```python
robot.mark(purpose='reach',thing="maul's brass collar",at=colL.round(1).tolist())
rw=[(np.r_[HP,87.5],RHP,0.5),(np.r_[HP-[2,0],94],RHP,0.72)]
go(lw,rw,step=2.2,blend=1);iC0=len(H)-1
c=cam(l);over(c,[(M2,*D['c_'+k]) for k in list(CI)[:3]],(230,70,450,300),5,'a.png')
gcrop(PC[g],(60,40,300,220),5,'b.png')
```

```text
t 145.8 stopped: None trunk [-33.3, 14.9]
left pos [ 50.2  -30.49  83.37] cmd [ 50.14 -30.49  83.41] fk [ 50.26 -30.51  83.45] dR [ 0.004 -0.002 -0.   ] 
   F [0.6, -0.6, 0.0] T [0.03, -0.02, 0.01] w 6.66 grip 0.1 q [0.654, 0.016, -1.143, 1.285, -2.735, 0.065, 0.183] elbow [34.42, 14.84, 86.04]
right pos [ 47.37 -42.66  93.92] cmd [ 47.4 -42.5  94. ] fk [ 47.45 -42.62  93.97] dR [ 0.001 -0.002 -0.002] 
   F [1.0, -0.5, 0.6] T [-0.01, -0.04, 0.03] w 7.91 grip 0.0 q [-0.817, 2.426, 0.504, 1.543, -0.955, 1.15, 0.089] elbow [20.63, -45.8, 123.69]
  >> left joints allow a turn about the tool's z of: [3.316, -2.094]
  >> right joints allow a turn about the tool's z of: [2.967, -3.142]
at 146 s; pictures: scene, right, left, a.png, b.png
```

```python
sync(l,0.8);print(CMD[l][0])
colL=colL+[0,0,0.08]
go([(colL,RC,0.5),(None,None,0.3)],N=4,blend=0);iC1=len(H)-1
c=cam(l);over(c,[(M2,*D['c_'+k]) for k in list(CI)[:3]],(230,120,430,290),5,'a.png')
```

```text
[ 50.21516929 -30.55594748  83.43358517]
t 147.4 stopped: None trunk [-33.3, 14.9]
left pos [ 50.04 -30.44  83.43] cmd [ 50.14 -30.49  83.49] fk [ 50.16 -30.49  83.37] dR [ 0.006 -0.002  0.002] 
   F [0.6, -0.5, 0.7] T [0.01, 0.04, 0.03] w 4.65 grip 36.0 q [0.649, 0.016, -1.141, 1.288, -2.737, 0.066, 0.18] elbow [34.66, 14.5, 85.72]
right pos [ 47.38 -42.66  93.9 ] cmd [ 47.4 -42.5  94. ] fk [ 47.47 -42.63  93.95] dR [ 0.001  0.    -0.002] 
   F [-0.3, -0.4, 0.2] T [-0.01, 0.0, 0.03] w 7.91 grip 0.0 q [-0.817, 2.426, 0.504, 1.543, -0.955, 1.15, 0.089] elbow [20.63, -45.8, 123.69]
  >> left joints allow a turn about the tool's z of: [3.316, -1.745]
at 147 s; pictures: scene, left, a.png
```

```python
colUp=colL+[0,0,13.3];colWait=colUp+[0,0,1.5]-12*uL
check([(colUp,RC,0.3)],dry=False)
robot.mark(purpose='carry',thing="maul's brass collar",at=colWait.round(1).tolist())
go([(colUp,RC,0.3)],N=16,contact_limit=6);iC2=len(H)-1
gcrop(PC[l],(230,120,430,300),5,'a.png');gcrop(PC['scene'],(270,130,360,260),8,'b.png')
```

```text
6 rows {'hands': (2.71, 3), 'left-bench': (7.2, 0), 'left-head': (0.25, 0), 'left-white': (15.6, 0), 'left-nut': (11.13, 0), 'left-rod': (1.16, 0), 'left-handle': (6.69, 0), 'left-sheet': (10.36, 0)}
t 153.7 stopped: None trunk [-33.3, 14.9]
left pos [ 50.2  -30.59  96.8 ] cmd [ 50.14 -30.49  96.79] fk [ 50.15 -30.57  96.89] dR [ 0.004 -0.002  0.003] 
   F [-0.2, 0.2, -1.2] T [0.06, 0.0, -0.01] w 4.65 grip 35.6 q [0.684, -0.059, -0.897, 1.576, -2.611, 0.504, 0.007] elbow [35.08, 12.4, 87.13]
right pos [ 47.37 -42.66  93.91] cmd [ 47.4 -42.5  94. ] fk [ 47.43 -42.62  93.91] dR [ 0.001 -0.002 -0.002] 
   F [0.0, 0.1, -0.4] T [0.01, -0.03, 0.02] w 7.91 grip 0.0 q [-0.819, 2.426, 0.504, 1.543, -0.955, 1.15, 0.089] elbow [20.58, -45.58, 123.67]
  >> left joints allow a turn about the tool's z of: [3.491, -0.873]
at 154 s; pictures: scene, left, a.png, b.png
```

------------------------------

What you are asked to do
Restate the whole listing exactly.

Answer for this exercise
```python
robot.mark(purpose='reach',thing="maul's brass collar",at=colL.round(1).tolist())
rw=[(np.r_[HP,87.5],RHP,0.5),(np.r_[HP-[2,0],94],RHP,0.72)]
go(lw,rw,step=2.2,blend=1);iC0=len(H)-1
c=cam(l);over(c,[(M2,*D['c_'+k]) for k in list(CI)[:3]],(230,70,450,300),5,'a.png')
gcrop(PC[g],(60,40,300,220),5,'b.png')
```

```text
t 145.8 stopped: None trunk [-33.3, 14.9]
left pos [ 50.2  -30.49  83.37] cmd [ 50.14 -30.49  83.41] fk [ 50.26 -30.51  83.45] dR [ 0.004 -0.002 -0.   ] 
   F [0.6, -0.6, 0.0] T [0.03, -0.02, 0.01] w 6.66 grip 0.1 q [0.654, 0.016, -1.143, 1.285, -2.735, 0.065, 0.183] elbow [34.42, 14.84, 86.04]
right pos [ 47.37 -42.66  93.92] cmd [ 47.4 -42.5  94. ] fk [ 47.45 -42.62  93.97] dR [ 0.001 -0.002 -0.002] 
   F [1.0, -0.5, 0.6] T [-0.01, -0.04, 0.03] w 7.91 grip 0.0 q [-0.817, 2.426, 0.504, 1.543, -0.955, 1.15, 0.089] elbow [20.63, -45.8, 123.69]
  >> left joints allow a turn about the tool's z of: [3.316, -2.094]
  >> right joints allow a turn about the tool's z of: [2.967, -3.142]
at 146 s; pictures: scene, right, left, a.png, b.png
```

```python
sync(l,0.8);print(CMD[l][0])
colL=colL+[0,0,0.08]
go([(colL,RC,0.5),(None,None,0.3)],N=4,blend=0);iC1=len(H)-1
c=cam(l);over(c,[(M2,*D['c_'+k]) for k in list(CI)[:3]],(230,120,430,290),5,'a.png')
```

```text
[ 50.21516929 -30.55594748  83.43358517]
t 147.4 stopped: None trunk [-33.3, 14.9]
left pos [ 50.04 -30.44  83.43] cmd [ 50.14 -30.49  83.49] fk [ 50.16 -30.49  83.37] dR [ 0.006 -0.002  0.002] 
   F [0.6, -0.5, 0.7] T [0.01, 0.04, 0.03] w 4.65 grip 36.0 q [0.649, 0.016, -1.141, 1.288, -2.737, 0.066, 0.18] elbow [34.66, 14.5, 85.72]
right pos [ 47.38 -42.66  93.9 ] cmd [ 47.4 -42.5  94. ] fk [ 47.47 -42.63  93.95] dR [ 0.001  0.    -0.002] 
   F [-0.3, -0.4, 0.2] T [-0.01, 0.0, 0.03] w 7.91 grip 0.0 q [-0.817, 2.426, 0.504, 1.543, -0.955, 1.15, 0.089] elbow [20.63, -45.8, 123.69]
  >> left joints allow a turn about the tool's z of: [3.316, -1.745]
at 147 s; pictures: scene, left, a.png
```

```python
colUp=colL+[0,0,13.3];colWait=colUp+[0,0,1.5]-12*uL
check([(colUp,RC,0.3)],dry=False)
robot.mark(purpose='carry',thing="maul's brass collar",at=colWait.round(1).tolist())
go([(colUp,RC,0.3)],N=16,contact_limit=6);iC2=len(H)-1
gcrop(PC[l],(230,120,430,300),5,'a.png');gcrop(PC['scene'],(270,130,360,260),8,'b.png')
```

```text
6 rows {'hands': (2.71, 3), 'left-bench': (7.2, 0), 'left-head': (0.25, 0), 'left-white': (15.6, 0), 'left-nut': (11.13, 0), 'left-rod': (1.16, 0), 'left-handle': (6.69, 0), 'left-sheet': (10.36, 0)}
t 153.7 stopped: None trunk [-33.3, 14.9]
left pos [ 50.2  -30.59  96.8 ] cmd [ 50.14 -30.49  96.79] fk [ 50.15 -30.57  96.89] dR [ 0.004 -0.002  0.003] 
   F [-0.2, 0.2, -1.2] T [0.06, 0.0, -0.01] w 4.65 grip 35.6 q [0.684, -0.059, -0.897, 1.576, -2.611, 0.504, 0.007] elbow [35.08, 12.4, 87.13]
right pos [ 47.37 -42.66  93.91] cmd [ 47.4 -42.5  94. ] fk [ 47.43 -42.62  93.91] dR [ 0.001 -0.002 -0.002] 
   F [0.0, 0.1, -0.4] T [0.01, -0.03, 0.02] w 7.91 grip 0.0 q [-0.819, 2.426, 0.504, 1.543, -0.955, 1.15, 0.089] elbow [20.58, -45.58, 123.67]
  >> left joints allow a turn about the tool's z of: [3.491, -0.873]
at 154 s; pictures: scene, left, a.png, b.png
```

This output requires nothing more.